Vietnam’s equity market has reached an important milestone with its upgrade to Secondary Emerging Market status by FTSE Russell, marking a step forward in market accessibility and positioning the country for an estimated USD3 billion in inflows starting from September 2026. At the same time, the economy has continued to deliver solid performance, with Q1/2026 GDP growth reaching 7.8%.

That said, the overall narrative has been overshadowed by escalating Middle East tension, which have dominated global headlines and weighed on investor sentiment. While Vietnam is not immune given its position as a net energy importer, the direct impact so far has remained contained.

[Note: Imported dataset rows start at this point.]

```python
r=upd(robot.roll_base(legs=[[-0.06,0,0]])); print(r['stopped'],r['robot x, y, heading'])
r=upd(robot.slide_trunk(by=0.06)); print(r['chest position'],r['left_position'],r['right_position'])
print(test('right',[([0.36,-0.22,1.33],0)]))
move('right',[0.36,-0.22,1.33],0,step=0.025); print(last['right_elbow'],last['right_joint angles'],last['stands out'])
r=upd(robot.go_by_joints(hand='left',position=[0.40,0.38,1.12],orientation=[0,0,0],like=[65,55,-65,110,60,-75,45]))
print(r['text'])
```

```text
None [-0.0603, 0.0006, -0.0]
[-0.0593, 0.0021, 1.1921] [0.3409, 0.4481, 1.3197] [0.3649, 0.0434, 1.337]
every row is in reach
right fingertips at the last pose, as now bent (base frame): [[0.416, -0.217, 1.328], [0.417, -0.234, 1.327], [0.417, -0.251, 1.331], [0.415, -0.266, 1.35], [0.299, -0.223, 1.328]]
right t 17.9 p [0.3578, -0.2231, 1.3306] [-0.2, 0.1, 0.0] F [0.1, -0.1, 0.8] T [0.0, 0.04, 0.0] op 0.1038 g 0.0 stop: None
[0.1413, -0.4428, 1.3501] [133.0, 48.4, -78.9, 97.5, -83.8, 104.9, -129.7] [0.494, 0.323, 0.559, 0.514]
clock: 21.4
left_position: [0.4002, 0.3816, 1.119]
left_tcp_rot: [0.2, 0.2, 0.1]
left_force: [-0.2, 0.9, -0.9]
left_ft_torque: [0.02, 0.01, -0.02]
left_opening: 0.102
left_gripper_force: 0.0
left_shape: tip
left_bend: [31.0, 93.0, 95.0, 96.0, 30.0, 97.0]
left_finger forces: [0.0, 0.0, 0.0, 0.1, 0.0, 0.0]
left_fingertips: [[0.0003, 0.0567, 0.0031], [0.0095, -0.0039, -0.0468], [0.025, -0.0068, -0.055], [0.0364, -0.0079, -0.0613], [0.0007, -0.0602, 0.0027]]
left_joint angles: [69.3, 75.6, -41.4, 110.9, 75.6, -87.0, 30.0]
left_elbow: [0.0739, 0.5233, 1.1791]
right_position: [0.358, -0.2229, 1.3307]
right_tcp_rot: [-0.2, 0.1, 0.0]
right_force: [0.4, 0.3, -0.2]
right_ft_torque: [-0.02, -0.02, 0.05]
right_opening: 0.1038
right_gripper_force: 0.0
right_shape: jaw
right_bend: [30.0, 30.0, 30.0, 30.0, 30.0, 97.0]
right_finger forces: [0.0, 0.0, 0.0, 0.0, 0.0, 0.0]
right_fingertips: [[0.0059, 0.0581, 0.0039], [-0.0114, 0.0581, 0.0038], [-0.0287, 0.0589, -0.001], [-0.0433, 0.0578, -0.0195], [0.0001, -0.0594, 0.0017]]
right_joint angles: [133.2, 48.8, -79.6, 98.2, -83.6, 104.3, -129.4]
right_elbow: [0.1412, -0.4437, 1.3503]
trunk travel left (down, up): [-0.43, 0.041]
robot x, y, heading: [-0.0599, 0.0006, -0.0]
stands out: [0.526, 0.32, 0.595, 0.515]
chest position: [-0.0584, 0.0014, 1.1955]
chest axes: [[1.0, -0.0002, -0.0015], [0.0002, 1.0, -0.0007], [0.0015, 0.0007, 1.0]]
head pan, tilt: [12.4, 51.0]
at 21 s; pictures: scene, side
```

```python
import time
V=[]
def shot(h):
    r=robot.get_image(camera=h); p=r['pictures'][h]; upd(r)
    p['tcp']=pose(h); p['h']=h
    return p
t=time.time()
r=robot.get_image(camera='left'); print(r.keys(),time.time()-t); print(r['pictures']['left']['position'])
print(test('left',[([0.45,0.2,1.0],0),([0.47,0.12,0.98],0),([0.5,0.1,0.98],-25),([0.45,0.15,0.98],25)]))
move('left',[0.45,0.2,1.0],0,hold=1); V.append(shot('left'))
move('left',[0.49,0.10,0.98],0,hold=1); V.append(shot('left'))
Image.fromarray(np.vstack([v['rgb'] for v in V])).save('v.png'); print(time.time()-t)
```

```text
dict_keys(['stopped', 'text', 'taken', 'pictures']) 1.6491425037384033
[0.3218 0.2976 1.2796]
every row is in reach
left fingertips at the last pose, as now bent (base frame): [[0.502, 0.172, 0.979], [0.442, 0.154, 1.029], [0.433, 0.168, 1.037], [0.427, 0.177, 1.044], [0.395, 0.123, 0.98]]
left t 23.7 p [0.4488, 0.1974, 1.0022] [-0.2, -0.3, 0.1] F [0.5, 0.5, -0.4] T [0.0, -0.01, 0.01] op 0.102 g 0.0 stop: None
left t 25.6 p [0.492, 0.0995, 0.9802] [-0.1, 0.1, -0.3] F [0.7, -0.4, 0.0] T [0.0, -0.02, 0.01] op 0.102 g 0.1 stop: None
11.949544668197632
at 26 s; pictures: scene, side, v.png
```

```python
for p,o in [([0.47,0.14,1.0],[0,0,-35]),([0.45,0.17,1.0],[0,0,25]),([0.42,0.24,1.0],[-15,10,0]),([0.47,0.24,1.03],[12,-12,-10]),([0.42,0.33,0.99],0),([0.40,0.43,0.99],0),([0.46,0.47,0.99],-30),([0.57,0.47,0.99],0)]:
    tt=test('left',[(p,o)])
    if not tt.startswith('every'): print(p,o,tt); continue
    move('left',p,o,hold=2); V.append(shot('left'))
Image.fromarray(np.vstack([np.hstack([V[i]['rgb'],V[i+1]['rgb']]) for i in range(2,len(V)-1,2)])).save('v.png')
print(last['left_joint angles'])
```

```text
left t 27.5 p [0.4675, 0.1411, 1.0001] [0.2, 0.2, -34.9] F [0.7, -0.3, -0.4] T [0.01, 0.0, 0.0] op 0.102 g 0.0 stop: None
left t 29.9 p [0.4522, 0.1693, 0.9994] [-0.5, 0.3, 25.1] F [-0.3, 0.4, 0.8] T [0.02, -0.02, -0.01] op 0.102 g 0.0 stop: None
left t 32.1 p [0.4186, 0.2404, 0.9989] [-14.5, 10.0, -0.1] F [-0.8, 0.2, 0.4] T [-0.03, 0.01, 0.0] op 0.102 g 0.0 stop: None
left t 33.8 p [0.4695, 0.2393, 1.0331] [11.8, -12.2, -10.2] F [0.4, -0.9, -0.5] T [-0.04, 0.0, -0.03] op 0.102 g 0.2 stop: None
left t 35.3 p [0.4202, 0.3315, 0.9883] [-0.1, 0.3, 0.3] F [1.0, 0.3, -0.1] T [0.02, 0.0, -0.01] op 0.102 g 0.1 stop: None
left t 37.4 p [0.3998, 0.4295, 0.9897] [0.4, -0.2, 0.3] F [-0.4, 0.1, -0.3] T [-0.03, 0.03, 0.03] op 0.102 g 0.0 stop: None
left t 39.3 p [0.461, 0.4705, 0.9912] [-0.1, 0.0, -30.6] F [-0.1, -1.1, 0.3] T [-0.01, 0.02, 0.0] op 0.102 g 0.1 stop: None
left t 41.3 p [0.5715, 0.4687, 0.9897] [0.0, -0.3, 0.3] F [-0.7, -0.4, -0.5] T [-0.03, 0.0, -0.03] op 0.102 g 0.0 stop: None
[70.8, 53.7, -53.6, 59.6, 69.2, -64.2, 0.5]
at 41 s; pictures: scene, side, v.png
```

In this note, we sketch out three potential scenarios for the trajectory of the conflict. Our base case assumes a reopening of the Strait of Hormuz by end-April, as mounting domestic pressure in the U.S. incentivizes a near-term de-escalation. Additionally, as Trump is set to meet Xi Jinping in mid of May, there is growing pressure for him to have some progress with Iran beforehand, strengthening his position ahead of the meeting. Under this scenario, we expect Vietnam’s economy to remain on a stable path, with 2026 GDP growth at around 7.0% and inflation staying manageable at approximately 4.5%.

Looking ahead, Vietnam enters a new leadership term with a highly committed and execution-focused government, which we expect to accelerate public investment and maintain policy support for growth. Combined with resilient FDI inflows and continued expansion by global manufacturers, this provides a supportive foundation for medium-term economic momentum despite near-term volatility.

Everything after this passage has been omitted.